Он там не только писал стихи, но и много рисовал. Рисунки из Норенской отличают тоска по воле, но вместе с тем и огромное чувство юмора. Изобразив себя в виде вспахивающего землю кентавра на фоне вышки и колючей проволоки, Бродский явно осознает свое положение, а вместе с тем шуткой старается утешить родителей.
Природный, физический Север обрел в его поэзии метафизическую высоту. Позже он с удовольствием вспоминал: «Ну, работа там какая — батраком! Но меня это нисколько не пугало. Наоборот, ужасно нравилось. Потому что это был чистый Роберт Фрост или наш Клюев: Север, холод, деревня, земля…»
Как не раз уже бывало в русской поэзии, в своей ссылке он обрел максимальную высоту творческого полета. Это уже навсегда: «Северный край, укрой…».
СЕВЕРНОЕ СМИРЕНИЕ
К поздним стихам Иосифа Бродского я был почти равнодушен. Затянутость, отстраненность, какая-то опустошенность создавали образ мрачного и нелюдимого поэта, раздраженного на весь мир. Но у меня всегда был в памяти свой Бродский и, занимаясь в литературной критике совсем другими писателями, я всё ждал, когда же среди сотен статей, книг и диссертаций, посвященных его творчеству, я встречу статью, а то и книгу о северном, уже почти фольклорном периоде его жизни.

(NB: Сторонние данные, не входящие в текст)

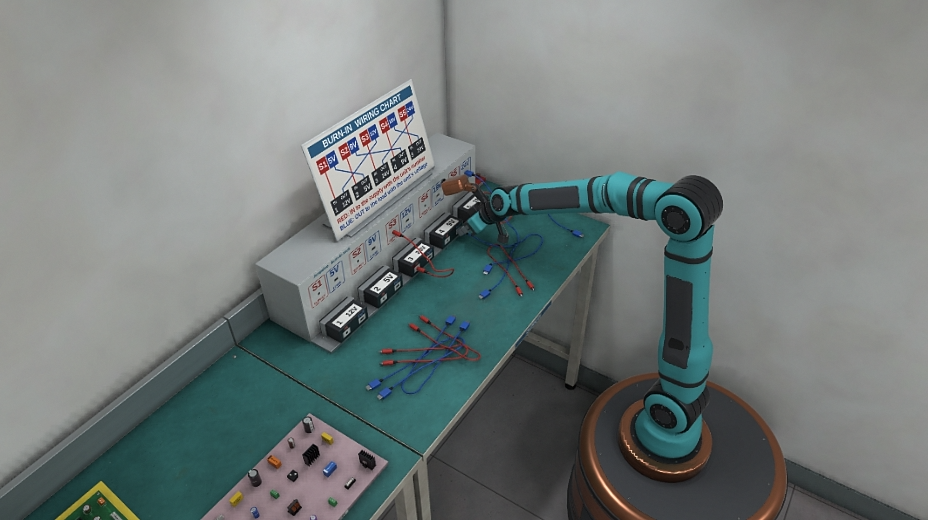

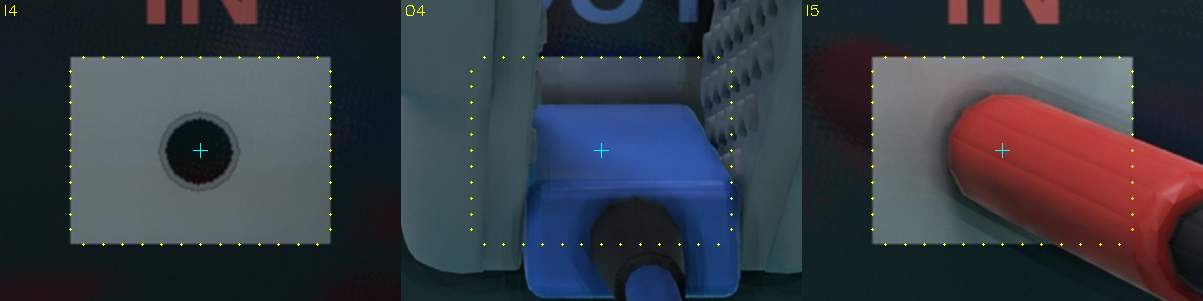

Так ни разу и не увидел. Критики-почвенники пугались самого имени Бродского, северные краеведы обходили его стороной, критики-западники видели в его архангельской ссылке лишь бессмысленные и, к счастью, недолгие страдания. Не верили ни признаниям самого поэта, ни воспоминаниям друзей, ни отзывам Анны Ахматовой.
Как-то меня занесло на месяц в одну из самых любимых поэтом стран — в Швецию, где он бывал почти каждое лето в последние десять лет своей жизни, спасаясь от нью-йоркской жары и погружаясь в привычную для него балтийскую атмосферу. Здесь он был почти дома, здесь спасался от ностальгии по Северу, здесь в 1990 году женился на Марии Соццани. Я ходил по лесам и каменистым завалам острова Форе, неподалеку от дома, где жил всемирно известный кинорежиссер Ингмар Бергман, а в голову приходили строчки, сочиненные Иосифом Бродским на острове Торе, тут же, неподалеку от Готланда, где он на даче скандинавских друзей укрывался от донимавшей его всемирной славы и писал чу́дные стихи и о России, и о Швеции.
Вот я и снова под этим бесцветным небом,
Заваленным перистым, рыхлым, единым хлебом.